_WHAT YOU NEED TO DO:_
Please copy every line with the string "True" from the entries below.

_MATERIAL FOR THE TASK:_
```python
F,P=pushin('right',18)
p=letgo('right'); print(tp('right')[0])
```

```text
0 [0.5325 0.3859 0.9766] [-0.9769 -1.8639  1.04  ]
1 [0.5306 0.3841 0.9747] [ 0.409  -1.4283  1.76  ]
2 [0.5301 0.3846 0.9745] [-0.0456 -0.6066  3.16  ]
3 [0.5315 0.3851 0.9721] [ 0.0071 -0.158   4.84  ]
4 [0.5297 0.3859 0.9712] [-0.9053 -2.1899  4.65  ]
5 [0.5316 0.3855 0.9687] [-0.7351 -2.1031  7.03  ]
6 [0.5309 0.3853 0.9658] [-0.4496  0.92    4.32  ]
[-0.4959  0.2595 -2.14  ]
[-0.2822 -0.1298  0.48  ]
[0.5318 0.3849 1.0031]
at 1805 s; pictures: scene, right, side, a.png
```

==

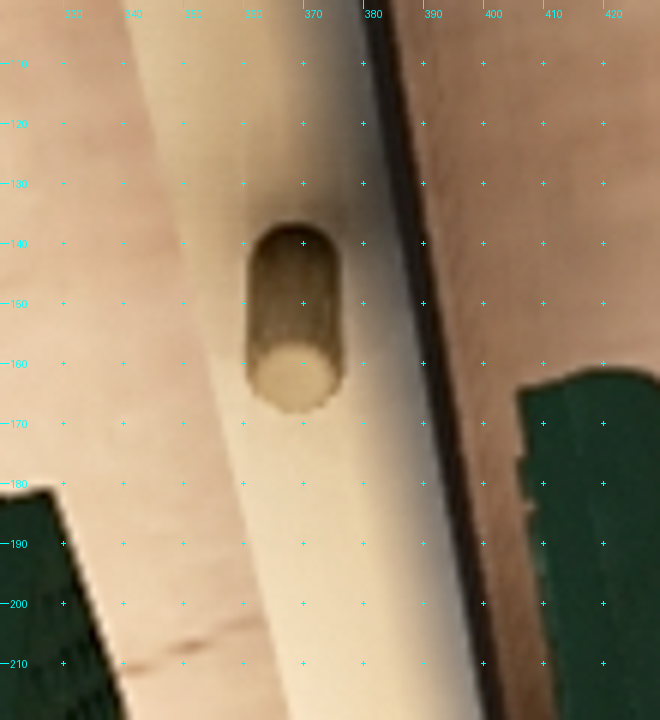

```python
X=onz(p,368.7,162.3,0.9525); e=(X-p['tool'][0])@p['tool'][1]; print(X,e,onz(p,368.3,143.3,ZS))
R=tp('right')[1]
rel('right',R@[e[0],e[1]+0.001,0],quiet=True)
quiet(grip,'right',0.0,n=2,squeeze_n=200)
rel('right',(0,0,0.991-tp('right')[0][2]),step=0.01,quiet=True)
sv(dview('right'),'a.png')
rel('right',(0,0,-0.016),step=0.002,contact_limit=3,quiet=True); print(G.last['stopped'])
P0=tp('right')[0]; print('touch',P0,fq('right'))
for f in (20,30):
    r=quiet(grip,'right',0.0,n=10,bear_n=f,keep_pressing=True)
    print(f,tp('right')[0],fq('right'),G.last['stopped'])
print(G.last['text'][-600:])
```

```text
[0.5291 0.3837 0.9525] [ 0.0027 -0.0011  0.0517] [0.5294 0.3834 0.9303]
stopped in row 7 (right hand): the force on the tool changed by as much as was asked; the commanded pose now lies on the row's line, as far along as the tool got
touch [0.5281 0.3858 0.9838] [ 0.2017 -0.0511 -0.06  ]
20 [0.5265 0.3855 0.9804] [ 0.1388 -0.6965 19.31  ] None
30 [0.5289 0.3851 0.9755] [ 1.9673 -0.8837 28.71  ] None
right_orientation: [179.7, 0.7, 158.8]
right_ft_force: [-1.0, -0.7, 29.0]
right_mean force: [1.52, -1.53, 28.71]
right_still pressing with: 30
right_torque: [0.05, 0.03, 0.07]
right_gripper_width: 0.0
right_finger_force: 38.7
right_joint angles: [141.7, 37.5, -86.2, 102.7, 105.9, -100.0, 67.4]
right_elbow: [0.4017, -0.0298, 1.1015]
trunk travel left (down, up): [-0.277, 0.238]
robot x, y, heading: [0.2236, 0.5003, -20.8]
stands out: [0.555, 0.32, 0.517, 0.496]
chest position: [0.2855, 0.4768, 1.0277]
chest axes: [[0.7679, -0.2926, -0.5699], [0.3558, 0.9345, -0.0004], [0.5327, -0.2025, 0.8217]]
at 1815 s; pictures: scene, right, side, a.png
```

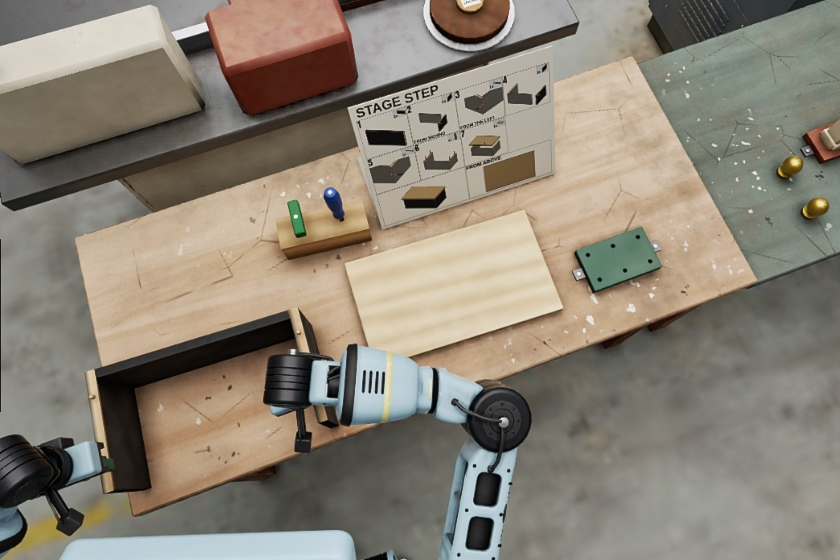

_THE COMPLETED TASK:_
rel('right',R@[e[0],e[1]+0.001,0],quiet=True)
rel('right',(0,0,0.991-tp('right')[0][2]),step=0.01,quiet=True)
rel('right',(0,0,-0.016),step=0.002,contact_limit=3,quiet=True); print(G.last['stopped'])
    r=quiet(grip,'right',0.0,n=10,bear_n=f,keep_pressing=True)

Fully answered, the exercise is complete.